Aquella mañana, después de tres días de llover sin parar, apareció, al fin, con el cielo despejado.

Don Quijote y Sancho Panza, alcaer la tarde del día anterior, se habían resguardado de la lluvia bajo unas encinas tan tupidas que se presentaron como un buen techo para pasar la noche. Así que, después del sueño breve pero reparador, don Quijote, como buen madrugador, bendijo la bonanza de la mañana que tenían por delante y despertó a su escudero para ponerse en marcha cuanto antes.

Por su parte, Sancho Panza, como buen dormilón que era, maldijo el buen tiempo que había animado a su señor a ponerse en camino tan temprano.

-Que las cinco de la mañana no son horas para que se levante un cristiano –protestó el escudero, mientras ensillaba al también adormilado Rocinante.

-Pues se supone que eres campesino y, como tal, acostumbrado a madrugar. ¿O no? ¿A qué hora ibas a trabajar las fanegas de sembradura, malandrín; después de la siesta? –preguntó don Quijote ante las protestas de Sancho.

-Bien de mañana, por supuesto.
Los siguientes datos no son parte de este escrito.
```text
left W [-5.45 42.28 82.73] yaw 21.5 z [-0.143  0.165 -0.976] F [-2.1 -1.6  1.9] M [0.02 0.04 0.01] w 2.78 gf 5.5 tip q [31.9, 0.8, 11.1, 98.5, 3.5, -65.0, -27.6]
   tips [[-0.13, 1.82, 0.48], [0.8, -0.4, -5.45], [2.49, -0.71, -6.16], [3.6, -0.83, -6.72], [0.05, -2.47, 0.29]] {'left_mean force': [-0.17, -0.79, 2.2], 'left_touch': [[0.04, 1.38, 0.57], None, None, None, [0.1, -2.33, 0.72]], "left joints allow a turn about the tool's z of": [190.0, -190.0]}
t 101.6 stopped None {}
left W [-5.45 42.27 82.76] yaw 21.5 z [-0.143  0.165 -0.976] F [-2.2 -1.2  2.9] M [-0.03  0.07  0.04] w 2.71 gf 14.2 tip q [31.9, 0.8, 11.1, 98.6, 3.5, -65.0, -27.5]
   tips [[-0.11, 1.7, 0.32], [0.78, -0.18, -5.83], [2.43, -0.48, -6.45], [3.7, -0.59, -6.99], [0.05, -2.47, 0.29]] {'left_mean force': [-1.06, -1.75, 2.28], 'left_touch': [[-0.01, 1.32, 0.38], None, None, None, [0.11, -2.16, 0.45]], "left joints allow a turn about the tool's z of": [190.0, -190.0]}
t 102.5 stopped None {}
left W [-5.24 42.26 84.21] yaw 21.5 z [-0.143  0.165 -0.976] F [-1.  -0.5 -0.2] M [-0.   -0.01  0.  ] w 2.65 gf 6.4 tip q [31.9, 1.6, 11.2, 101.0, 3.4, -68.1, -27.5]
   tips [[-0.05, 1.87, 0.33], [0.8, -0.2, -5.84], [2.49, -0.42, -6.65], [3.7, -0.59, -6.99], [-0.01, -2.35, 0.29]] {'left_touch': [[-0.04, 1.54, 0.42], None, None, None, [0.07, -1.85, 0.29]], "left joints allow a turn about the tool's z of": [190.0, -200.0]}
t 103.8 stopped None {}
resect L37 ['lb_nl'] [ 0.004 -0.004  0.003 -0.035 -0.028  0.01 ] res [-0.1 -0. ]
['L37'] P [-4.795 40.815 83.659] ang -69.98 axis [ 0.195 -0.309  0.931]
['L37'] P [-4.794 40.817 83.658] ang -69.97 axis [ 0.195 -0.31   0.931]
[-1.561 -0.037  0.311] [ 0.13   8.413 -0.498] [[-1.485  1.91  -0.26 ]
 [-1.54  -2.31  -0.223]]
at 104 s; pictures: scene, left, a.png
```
Pero si me animé a seguiros de escudero fue precisamente por eso: por la hartura que tenía de madrugones. Y porque me hice las siguientes cábalas: si los señores hidalgos no trabajan, tampoco madrugarán y, por lo tanto, tampoco sus fieles escuderos. Pero mire vuecencia por donde, me equivoqué, y me avine a acompañar al único caballero andante y madrugante del universo mundo, que ya es mala suerte.

-Vamos, vamos, menos palabras y más hechos, que se nos hace tarde con tanta verborrea y tanto lamento.

-Pero, tarde, ¿para qué?

-Para qué va a ser, zoquete, para llegar a El Toboso cuanto antes, pues nerviosa y expectante estará ya mi señora Dulcinea por la espera.

Dispuesto a no empezar el día discutiendo con su señor, Sancho terminó de aparejar a Rocinante y se dispuso a hacer lo mismo con su rucio viendo ya preparado para la marcha a don Quijote.

Con el sueño aún pegado a los ojos el escudero siguió a su señor pensando, una vez más, si habría sido buena idea haberlo seguido en su aventura que, cada día que pasaba, aparecía como más disparatada. Lo mismo que aparecían cada vez más lejanas las posibilidades de conseguir la fortuna y las ínsulas que gobernar, y los títulos y las mercedes prometidas por el caballero. Que lo conseguido hasta el momento había sido hambre, madrugones, frío y mojaduras, más de un insulto, varias amenazas y pedradas, y hasta un manteo del que aún se resentían sus huesos.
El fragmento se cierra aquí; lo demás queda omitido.